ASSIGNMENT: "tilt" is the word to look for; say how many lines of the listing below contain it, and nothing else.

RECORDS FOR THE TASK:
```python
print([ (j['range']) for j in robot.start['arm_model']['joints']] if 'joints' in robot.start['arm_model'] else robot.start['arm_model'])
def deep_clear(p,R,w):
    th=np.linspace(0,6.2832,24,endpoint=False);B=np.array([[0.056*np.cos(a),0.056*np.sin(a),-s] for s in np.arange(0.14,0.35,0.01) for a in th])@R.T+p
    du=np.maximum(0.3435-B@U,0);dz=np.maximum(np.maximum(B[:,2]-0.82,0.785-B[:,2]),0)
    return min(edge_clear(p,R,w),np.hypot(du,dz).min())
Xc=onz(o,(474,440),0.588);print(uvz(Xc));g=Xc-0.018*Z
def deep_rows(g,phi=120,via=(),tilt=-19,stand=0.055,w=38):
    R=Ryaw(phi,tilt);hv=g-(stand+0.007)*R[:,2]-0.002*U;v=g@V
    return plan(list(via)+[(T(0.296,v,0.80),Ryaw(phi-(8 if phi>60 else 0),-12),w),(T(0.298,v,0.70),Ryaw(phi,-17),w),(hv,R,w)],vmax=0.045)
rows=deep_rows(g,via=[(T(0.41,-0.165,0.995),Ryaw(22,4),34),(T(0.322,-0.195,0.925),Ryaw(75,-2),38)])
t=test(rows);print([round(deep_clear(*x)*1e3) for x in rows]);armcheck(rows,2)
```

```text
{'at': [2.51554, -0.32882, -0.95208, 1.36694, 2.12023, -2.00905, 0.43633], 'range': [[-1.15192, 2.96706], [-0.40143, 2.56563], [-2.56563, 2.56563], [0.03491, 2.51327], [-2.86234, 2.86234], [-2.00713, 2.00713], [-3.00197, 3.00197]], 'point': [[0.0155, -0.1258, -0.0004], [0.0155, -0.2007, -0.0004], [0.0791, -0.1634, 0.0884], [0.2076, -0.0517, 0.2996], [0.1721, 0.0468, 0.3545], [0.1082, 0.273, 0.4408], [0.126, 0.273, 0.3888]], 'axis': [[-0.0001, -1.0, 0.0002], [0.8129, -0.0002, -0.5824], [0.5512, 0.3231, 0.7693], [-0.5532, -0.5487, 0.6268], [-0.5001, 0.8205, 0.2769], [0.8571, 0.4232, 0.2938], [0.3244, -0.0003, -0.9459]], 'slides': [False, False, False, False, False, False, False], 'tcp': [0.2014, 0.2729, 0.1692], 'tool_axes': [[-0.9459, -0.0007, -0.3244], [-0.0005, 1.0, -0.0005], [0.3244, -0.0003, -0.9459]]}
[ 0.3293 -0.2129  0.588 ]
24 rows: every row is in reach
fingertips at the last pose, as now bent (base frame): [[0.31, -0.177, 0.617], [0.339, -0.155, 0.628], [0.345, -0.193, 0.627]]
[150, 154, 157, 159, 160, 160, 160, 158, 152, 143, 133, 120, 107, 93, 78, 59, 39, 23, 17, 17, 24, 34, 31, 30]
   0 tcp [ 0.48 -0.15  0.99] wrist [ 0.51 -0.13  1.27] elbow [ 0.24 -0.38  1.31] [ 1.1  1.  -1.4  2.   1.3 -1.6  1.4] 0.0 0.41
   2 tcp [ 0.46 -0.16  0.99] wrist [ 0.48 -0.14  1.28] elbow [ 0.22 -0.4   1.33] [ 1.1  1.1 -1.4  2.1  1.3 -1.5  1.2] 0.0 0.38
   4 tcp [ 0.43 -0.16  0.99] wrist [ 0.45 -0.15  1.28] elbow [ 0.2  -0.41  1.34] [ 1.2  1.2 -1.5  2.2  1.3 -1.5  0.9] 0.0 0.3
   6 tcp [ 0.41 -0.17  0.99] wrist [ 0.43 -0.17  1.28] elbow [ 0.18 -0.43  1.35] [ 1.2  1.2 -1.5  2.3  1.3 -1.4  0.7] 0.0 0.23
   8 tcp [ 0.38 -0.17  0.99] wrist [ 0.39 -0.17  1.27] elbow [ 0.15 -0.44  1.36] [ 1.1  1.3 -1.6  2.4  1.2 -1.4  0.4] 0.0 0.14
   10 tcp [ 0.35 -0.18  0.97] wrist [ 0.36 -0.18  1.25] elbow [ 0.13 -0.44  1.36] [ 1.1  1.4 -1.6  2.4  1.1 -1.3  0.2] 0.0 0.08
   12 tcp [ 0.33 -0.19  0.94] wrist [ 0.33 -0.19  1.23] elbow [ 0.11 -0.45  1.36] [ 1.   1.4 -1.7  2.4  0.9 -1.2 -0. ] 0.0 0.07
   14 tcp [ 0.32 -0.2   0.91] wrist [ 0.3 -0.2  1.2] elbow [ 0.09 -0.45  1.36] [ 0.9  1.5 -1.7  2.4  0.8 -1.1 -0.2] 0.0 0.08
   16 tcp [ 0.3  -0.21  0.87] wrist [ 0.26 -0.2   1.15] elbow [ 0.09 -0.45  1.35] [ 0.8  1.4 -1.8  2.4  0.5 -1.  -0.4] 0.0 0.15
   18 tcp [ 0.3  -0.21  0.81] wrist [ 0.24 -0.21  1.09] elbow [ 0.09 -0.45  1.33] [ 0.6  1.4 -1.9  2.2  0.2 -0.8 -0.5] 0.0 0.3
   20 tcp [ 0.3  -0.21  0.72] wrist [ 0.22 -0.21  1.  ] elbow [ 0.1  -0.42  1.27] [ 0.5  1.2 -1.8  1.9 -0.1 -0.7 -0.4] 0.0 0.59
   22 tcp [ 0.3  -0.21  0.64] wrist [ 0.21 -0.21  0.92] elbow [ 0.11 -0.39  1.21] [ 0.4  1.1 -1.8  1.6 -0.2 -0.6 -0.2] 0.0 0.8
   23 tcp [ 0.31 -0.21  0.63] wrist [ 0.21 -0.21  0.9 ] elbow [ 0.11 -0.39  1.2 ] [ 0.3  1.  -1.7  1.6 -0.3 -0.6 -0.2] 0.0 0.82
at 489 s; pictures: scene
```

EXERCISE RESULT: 2